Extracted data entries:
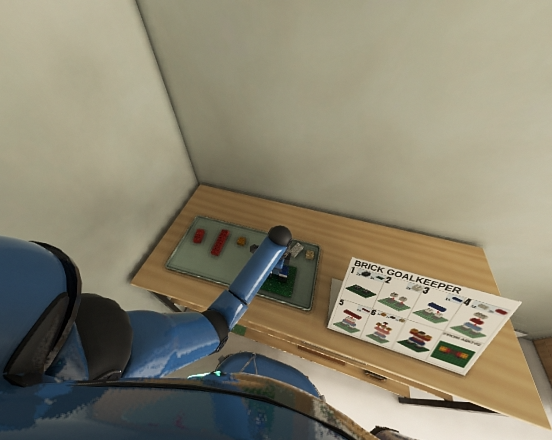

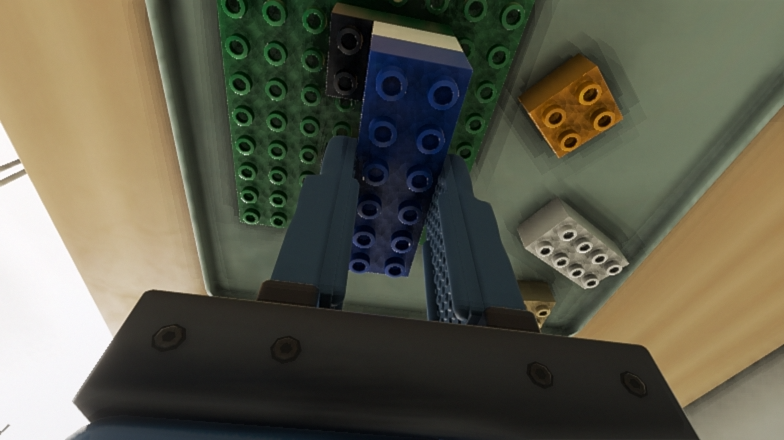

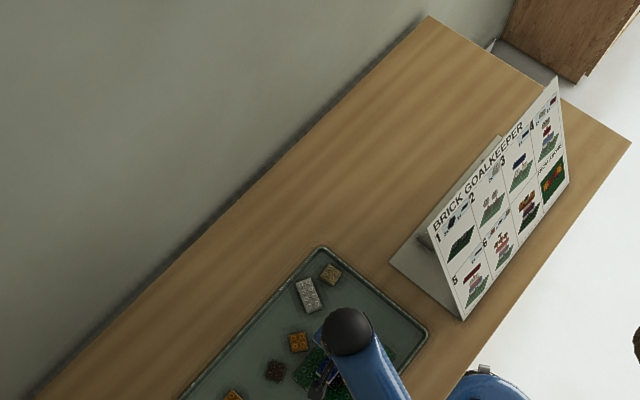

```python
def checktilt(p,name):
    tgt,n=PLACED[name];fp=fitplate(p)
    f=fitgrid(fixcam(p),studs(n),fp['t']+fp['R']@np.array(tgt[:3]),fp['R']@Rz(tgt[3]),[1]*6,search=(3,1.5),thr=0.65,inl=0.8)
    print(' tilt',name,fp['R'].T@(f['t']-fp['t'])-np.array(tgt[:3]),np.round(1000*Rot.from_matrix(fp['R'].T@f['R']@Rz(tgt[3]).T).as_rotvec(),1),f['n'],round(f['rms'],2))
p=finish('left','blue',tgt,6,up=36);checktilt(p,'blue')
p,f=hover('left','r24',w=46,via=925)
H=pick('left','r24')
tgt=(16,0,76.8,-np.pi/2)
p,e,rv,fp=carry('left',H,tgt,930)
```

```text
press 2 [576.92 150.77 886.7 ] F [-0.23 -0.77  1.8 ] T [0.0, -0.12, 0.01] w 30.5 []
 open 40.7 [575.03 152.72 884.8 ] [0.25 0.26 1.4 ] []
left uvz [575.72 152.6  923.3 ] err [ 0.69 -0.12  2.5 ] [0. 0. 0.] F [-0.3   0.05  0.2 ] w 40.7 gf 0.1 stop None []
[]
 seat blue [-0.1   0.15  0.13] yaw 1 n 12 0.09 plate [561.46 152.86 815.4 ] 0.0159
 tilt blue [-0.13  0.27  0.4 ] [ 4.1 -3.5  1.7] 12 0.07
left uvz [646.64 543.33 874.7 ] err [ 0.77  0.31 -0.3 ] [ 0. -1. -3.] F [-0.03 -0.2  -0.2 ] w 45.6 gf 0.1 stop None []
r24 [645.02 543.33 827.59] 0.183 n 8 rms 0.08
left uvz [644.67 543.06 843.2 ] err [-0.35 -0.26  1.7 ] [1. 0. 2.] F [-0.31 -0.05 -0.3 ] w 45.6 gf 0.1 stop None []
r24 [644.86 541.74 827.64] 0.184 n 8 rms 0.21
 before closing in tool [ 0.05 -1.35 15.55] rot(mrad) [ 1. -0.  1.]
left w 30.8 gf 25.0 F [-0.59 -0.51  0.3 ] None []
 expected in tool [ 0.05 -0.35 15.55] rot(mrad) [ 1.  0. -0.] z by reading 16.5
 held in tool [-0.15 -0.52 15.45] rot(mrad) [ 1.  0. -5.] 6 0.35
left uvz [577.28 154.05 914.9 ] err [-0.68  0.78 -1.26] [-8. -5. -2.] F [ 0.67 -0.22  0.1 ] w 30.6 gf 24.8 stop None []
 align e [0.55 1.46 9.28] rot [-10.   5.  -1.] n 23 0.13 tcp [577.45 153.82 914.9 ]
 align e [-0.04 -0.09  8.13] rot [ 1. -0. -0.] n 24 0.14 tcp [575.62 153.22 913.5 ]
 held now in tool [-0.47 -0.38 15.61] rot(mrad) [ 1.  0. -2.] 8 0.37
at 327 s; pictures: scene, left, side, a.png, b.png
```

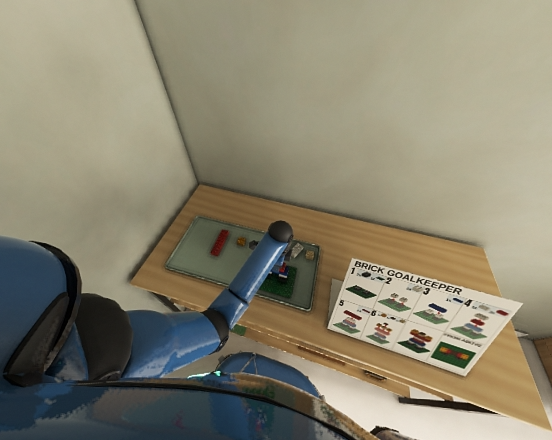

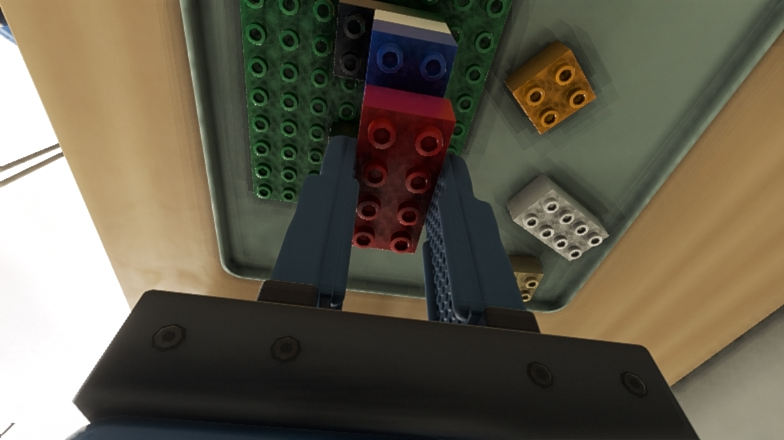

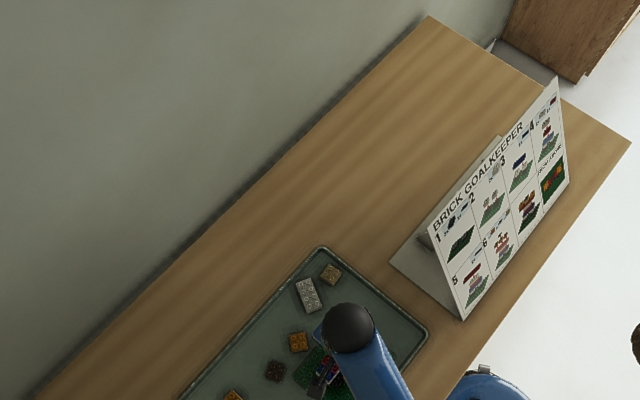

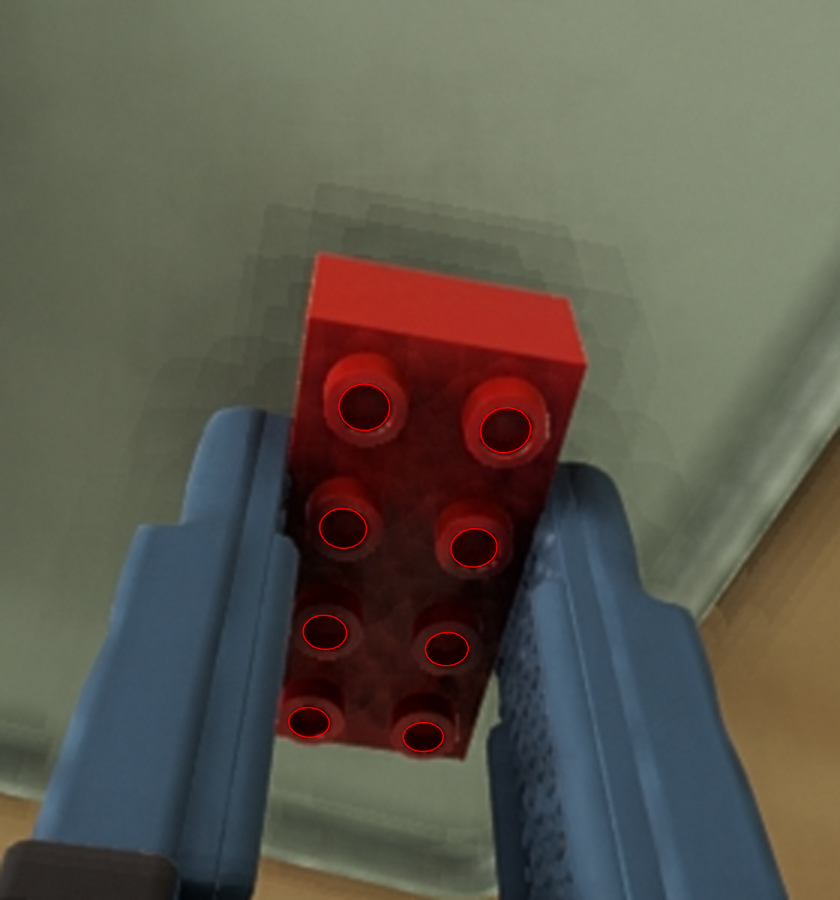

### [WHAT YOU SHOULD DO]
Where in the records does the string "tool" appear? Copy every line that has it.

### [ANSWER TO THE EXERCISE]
 before closing in tool [ 0.05 -1.35 15.55] rot(mrad) [ 1. -0.  1.]
 expected in tool [ 0.05 -0.35 15.55] rot(mrad) [ 1.  0. -0.] z by reading 16.5
 held in tool [-0.15 -0.52 15.45] rot(mrad) [ 1.  0. -5.] 6 0.35
 held now in tool [-0.47 -0.38 15.61] rot(mrad) [ 1.  0. -2.] 8 0.37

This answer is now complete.